So we find ourselves suddenly spending more time at home with our families than we ever have before. Trying to juggle parenting, schooling, extra meal prep and housework, working from home, and managing the ever-changing health crisis, with little knowledge or preparation. As parents, we often feel like we need to have clear answers and a definite plan when we’re honestly all learning as we go along.
One tool that I recommend to many of my client couples who are struggling with family dynamics to call family meetings. A family meeting is exactly what it sounds like, and can be a fantastic way to create and model teamwork and collaboration. Now if you have twin one year olds, this is probably not going to be super-helpful for them, but even couple meetings can do this trick. I don’t like to give a lot of rules and parameters, because every family is different and needs vary. But here are some ideas that tend to work well for most:
Everyone is invited but no one is obligated to come.
Give notice, and try to make it pleasant- put out snacks, drinks, pens, paper, and a white board, if you have one.
Parents- create a loose agenda of topics to cover, but open to more options from kids.
Begin by thanking everyone for coming. Then explain that the point of the meeting is put our heads together, and think of ideas that will make things run more easily and nicely in the house for everyone. All reasonable requests and suggestions will be written down for consideration.
Recommend that someone who has something nice to say begins. This can be a compliment or an expression of thanks.
Establish some rules of respect such as: waiting turns, no interrupting, shouting, name-calling, insulting, or cursing. Instead, encourage family members to “turn complaints into requests”- figure out what they would “yes” like instead of what they want to criticize. This takes practice, even for adults, so be patient with everyone.
Everyone gets teh chance to speak and be heard. In order or by request. If too many people are talking at once, a parent should assign turns. Some families find a “talking object” helpful; others find it annoying.
Discourage siblings (and adults) from immediately shooting down anyone’s thought- even if it’s unrealistic or silly. It is very comforting to feel heard and validated, even if a request cannot be granted. For example: A 5 year old says: I think we should just call some construction workers and ask them to build us another house in the backyard so we have more room to play. Instead of right away rejecting this fantasy, empathize, validate, and translate: “So you’re saying you wish we had more space? And you would love to figure out a way to get more play area? Yeah, that would be really great. Let’s see what we can try to do about that.” Write down “more area to play.” [Then maybe offer to clear off an area rug to offer as an alternative.]

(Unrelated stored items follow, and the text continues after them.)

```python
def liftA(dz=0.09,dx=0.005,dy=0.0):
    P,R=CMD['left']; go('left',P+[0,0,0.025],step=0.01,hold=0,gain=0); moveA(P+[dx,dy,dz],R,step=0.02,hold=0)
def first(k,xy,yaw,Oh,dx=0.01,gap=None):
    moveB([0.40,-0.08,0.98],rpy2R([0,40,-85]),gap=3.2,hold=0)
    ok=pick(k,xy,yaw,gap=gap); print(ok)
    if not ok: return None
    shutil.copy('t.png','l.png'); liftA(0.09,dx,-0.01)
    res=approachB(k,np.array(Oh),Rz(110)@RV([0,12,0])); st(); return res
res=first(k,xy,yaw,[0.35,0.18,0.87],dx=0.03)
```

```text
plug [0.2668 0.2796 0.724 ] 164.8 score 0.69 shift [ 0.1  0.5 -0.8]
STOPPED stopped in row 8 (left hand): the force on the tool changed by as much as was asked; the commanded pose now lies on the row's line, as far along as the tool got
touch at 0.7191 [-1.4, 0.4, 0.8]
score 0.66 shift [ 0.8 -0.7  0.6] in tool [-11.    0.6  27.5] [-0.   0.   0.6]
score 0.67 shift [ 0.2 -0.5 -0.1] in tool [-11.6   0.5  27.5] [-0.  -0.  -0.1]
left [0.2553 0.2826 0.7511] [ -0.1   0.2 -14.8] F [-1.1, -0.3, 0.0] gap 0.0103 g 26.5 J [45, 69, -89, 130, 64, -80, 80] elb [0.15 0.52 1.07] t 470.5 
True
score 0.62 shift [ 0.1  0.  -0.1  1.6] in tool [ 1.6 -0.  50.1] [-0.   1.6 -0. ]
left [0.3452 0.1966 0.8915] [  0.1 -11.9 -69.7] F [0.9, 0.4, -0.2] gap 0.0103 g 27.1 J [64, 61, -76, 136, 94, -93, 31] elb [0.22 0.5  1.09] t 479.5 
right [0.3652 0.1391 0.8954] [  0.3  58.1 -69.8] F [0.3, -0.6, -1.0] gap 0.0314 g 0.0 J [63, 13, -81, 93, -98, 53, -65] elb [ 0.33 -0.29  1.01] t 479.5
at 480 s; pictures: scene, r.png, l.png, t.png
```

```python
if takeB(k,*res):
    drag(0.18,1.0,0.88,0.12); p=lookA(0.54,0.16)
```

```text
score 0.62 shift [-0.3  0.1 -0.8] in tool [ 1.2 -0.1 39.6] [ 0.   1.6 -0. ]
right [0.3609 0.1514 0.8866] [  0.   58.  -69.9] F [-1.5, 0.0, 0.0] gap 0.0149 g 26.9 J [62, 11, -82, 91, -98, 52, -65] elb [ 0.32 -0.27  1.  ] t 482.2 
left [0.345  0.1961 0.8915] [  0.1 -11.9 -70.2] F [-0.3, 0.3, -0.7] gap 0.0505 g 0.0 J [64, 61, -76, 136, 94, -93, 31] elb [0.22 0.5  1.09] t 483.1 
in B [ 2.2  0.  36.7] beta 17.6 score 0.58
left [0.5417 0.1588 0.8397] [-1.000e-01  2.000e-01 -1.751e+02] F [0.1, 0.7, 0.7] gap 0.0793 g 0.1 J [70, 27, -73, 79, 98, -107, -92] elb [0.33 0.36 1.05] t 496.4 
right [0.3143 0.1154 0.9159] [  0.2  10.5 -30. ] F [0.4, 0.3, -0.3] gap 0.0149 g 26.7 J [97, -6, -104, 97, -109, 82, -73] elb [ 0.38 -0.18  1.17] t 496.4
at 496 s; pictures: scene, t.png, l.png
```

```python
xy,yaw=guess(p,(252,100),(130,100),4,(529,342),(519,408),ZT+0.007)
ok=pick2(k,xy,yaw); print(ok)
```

Don’t let it go on for too long. We want to set this up in a way that people will want to do it again. So don’t let it drag on, especially if people seem to be getting bored or fidgety. Not everything needs to be solved- half the point is just facilitating communication and cooperation.
End off by summarizing and praising: “Great job, guys! So far it looks like what we talked about was: [example list] how to keep the house cleaner, how people can get more privacy, what meals and snacks the most people like, how to say no thank you nicely when someone wants to play a game with you, and how to listen to music without disturbing others. You guys came up with some terrific ideas (you can specify individuals but then try to include each kid). Let’s all try to think of more suggestions to share next time! So glad we did this and so proud of your participation!”
Many families benefit from weekly meetings, but they can be as frequent or infrequent as needed. Don't feel discouraged if they don't go so smoothly at first- these things take time and trial and error. But most couples to whom I recommend this report overall positive responses from their families, so it might be worth a try!